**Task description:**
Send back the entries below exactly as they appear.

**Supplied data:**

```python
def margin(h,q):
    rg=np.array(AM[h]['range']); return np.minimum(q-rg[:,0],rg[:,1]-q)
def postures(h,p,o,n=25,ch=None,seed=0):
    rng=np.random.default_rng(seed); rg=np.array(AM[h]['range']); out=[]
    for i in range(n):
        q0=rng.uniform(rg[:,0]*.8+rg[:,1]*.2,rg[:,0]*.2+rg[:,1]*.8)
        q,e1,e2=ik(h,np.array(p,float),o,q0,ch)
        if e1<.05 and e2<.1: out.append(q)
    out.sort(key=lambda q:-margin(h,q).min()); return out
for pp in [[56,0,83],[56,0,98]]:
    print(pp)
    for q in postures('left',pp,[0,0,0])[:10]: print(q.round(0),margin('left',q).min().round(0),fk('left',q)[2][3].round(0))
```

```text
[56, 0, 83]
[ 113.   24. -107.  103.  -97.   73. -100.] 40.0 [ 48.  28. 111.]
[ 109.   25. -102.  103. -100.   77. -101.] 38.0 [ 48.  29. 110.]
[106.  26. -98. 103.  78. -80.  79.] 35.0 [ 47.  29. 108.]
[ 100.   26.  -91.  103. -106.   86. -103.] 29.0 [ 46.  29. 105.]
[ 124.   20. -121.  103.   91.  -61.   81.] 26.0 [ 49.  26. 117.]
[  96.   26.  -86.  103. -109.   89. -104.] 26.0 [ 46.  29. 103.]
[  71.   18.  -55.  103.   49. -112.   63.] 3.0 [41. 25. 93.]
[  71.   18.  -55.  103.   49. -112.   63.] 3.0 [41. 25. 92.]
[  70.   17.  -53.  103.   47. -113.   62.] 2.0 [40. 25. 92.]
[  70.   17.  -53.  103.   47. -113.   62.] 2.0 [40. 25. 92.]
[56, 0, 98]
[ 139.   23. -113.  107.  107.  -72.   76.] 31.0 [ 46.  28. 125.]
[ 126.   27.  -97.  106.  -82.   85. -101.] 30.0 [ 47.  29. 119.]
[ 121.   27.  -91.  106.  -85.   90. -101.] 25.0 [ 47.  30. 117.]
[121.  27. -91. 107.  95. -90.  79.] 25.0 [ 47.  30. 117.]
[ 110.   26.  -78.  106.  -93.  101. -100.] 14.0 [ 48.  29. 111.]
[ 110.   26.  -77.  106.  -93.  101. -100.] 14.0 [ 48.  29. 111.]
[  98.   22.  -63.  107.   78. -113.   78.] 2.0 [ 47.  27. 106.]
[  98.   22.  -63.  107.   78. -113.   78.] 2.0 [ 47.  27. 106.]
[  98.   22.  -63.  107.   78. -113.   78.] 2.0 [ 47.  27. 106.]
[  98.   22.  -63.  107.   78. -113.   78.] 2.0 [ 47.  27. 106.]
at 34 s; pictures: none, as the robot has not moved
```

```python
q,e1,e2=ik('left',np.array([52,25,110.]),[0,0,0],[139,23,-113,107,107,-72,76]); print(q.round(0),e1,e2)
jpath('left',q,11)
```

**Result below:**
```python
def margin(h,q):
    rg=np.array(AM[h]['range']); return np.minimum(q-rg[:,0],rg[:,1]-q)
def postures(h,p,o,n=25,ch=None,seed=0):
    rng=np.random.default_rng(seed); rg=np.array(AM[h]['range']); out=[]
    for i in range(n):
        q0=rng.uniform(rg[:,0]*.8+rg[:,1]*.2,rg[:,0]*.2+rg[:,1]*.8)
        q,e1,e2=ik(h,np.array(p,float),o,q0,ch)
        if e1<.05 and e2<.1: out.append(q)
    out.sort(key=lambda q:-margin(h,q).min()); return out
for pp in [[56,0,83],[56,0,98]]:
    print(pp)
    for q in postures('left',pp,[0,0,0])[:10]: print(q.round(0),margin('left',q).min().round(0),fk('left',q)[2][3].round(0))
```

```text
[56, 0, 83]
[ 113.   24. -107.  103.  -97.   73. -100.] 40.0 [ 48.  28. 111.]
[ 109.   25. -102.  103. -100.   77. -101.] 38.0 [ 48.  29. 110.]
[106.  26. -98. 103.  78. -80.  79.] 35.0 [ 47.  29. 108.]
[ 100.   26.  -91.  103. -106.   86. -103.] 29.0 [ 46.  29. 105.]
[ 124.   20. -121.  103.   91.  -61.   81.] 26.0 [ 49.  26. 117.]
[  96.   26.  -86.  103. -109.   89. -104.] 26.0 [ 46.  29. 103.]
[  71.   18.  -55.  103.   49. -112.   63.] 3.0 [41. 25. 93.]
[  71.   18.  -55.  103.   49. -112.   63.] 3.0 [41. 25. 92.]
[  70.   17.  -53.  103.   47. -113.   62.] 2.0 [40. 25. 92.]
[  70.   17.  -53.  103.   47. -113.   62.] 2.0 [40. 25. 92.]
[56, 0, 98]
[ 139.   23. -113.  107.  107.  -72.   76.] 31.0 [ 46.  28. 125.]
[ 126.   27.  -97.  106.  -82.   85. -101.] 30.0 [ 47.  29. 119.]
[ 121.   27.  -91.  106.  -85.   90. -101.] 25.0 [ 47.  30. 117.]
[121.  27. -91. 107.  95. -90.  79.] 25.0 [ 47.  30. 117.]
[ 110.   26.  -78.  106.  -93.  101. -100.] 14.0 [ 48.  29. 111.]
[ 110.   26.  -77.  106.  -93.  101. -100.] 14.0 [ 48.  29. 111.]
[  98.   22.  -63.  107.   78. -113.   78.] 2.0 [ 47.  27. 106.]
[  98.   22.  -63.  107.   78. -113.   78.] 2.0 [ 47.  27. 106.]
[  98.   22.  -63.  107.   78. -113.   78.] 2.0 [ 47.  27. 106.]
[  98.   22.  -63.  107.   78. -113.   78.] 2.0 [ 47.  27. 106.]
at 34 s; pictures: none, as the robot has not moved
```

```python
q,e1,e2=ik('left',np.array([52,25,110.]),[0,0,0],[139,23,-113,107,107,-72,76]); print(q.round(0),e1,e2)
jpath('left',q,11)
```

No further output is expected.